SunGard’s OneSolution was a suite of applications envisioned to run an entire government at the County or City level. Everything a citizen or public servant could need would be part of it, from emergency-response dispatch, paying your utility bills, point-of-sale kiosks, managing city budgets, and dedicated mobile apps for various city employees. At its peak there were over 160 developers dedicated to the program and exactly one UX resource: me.
The project kicked off in 2008 utilizing Microsoft’s WPF and Silverlight technologies, before eventually also adding native app support and web apps. While I had worked on plenty of Style Guides prior to this, this was my first true multi-product Design System.
Client
SunGard Public Sector
Responsibilities
Visual Design, UX Design, Front-End Development (Desktop, Web, Native Mobile), Training, Documentation
Execution
WPF was new to the world in 2008, and only one developer out of the 160 had ever worked on a UI before. As such, I was not only designing the product (and by extension the design system), but also creating the reusable components, patterns in templates in XAML for the developers to pull from. I then created documentation around each control, as well as co-led a weekly front-end dev training to get the team up to speed on implementation.
In 2010 we began expanding the suite of products into dedicated mobile apps (Windows Phone 7, iOS and Android). Once again, none of the development team had experience with the domains, so I was learning & training as I designed, developed and documented them.

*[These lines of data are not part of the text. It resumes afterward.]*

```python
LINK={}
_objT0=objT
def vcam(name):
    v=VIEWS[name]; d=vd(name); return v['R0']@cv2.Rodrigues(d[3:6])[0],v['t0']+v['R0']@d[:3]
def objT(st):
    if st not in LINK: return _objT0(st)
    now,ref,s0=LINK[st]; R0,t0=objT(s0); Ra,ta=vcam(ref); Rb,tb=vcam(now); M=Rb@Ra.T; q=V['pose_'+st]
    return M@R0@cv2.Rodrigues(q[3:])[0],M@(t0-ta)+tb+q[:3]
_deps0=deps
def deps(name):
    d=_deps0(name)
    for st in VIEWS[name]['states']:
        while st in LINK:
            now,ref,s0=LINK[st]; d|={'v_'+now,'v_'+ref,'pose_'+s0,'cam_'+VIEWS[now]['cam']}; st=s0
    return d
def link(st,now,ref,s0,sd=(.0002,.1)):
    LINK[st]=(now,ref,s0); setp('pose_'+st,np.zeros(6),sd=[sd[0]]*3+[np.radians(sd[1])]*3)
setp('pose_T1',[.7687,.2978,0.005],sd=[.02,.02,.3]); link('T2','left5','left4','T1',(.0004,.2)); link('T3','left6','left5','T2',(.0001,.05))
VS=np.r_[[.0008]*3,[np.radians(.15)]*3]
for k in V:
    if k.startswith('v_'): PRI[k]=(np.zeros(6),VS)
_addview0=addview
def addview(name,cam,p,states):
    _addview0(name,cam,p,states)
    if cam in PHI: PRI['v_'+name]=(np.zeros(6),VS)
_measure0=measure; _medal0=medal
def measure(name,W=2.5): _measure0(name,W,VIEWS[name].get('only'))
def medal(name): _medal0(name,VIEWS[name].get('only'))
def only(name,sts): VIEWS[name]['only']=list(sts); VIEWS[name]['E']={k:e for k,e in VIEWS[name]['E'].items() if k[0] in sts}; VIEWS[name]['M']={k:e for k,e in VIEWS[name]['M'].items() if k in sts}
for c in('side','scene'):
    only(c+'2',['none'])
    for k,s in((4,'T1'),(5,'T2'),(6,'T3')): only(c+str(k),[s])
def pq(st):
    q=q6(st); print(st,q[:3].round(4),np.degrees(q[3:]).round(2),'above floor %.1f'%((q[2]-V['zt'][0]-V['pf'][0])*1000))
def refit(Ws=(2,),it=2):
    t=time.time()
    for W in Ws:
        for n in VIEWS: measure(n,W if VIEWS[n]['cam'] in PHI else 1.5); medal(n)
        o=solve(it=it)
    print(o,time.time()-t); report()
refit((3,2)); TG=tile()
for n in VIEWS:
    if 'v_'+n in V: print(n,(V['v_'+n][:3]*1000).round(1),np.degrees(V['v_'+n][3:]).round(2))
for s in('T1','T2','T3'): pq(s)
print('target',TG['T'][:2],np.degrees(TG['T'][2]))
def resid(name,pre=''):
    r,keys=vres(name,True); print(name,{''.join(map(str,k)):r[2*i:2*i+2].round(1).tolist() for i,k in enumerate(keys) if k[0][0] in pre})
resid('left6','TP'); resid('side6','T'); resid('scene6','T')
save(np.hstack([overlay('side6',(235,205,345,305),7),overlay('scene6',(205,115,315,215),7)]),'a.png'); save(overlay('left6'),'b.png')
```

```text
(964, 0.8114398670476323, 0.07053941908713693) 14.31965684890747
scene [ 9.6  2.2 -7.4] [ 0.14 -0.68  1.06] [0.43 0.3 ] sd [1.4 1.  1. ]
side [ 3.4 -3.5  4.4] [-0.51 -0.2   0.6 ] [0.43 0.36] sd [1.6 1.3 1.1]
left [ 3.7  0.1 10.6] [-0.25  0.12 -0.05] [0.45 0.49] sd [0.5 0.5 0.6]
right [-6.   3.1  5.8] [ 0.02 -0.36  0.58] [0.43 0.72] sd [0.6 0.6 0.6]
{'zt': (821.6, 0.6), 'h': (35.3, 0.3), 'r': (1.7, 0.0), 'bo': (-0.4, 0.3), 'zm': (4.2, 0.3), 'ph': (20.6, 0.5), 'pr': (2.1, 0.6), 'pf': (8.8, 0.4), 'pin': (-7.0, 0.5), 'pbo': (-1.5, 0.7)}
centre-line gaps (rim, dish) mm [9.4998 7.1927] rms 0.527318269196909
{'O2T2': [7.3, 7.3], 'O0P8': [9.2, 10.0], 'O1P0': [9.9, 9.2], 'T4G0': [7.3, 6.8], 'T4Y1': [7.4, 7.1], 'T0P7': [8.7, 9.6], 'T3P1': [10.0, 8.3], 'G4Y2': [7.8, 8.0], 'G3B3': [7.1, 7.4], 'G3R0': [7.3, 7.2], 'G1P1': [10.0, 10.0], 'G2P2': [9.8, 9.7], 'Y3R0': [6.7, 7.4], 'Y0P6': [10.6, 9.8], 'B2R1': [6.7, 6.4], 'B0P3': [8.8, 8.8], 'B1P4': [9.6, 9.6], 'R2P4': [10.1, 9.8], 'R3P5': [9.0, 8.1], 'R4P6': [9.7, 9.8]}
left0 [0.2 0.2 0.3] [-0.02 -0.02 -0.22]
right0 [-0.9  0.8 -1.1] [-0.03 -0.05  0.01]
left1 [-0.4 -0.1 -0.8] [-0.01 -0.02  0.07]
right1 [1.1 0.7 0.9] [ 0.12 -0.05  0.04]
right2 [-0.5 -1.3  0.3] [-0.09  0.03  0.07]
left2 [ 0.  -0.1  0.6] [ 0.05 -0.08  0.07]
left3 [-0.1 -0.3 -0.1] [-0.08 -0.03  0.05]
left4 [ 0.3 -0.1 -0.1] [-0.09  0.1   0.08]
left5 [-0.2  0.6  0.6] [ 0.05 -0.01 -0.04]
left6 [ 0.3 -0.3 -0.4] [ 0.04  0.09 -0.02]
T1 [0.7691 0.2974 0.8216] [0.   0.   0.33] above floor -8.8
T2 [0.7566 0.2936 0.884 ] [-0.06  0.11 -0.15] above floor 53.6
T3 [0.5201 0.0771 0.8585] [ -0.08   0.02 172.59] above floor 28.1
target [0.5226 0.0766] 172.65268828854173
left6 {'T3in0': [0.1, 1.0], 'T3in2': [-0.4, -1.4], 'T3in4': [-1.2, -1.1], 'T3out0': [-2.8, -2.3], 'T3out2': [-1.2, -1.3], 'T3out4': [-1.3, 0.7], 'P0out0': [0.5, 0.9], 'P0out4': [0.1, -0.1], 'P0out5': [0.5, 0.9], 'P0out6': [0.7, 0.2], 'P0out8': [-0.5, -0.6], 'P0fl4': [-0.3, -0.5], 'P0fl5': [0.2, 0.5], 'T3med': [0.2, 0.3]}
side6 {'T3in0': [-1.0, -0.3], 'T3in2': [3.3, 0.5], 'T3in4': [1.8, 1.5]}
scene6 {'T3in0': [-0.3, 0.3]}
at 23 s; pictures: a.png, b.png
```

For the mobile apps, we decided to step away from the Windows Vista-style gloss and instead lean on the native OS styling with our general colors, fonts, etc.
Microsoft Surface Demo
For an annual user group convention in 2010, myself and a dev converted the desktop Emergency Response application over to work on the original Microsoft Surface table. Mobile touch experiences were still fairly new without much in the way of best practices or design standards. This sort of large-format, multi-sided experience was unlike anything else available, sending us all the way back to paper prototyping in order to nail it.
Far from being fluffy vaporware, after the keynote by our CEO the Surface table was added to the show floor where attendees could interact with it freely.
Custom Icon Library
At the time quality, consistent icon sets were hard to come by so I decided to create my own for OneSolution. Five years later, the set had 500+ unique ribbon icons as well 100+ miscellaneous icons. Needless to say, I now prefer a solution like FontAwesome when starting new projects.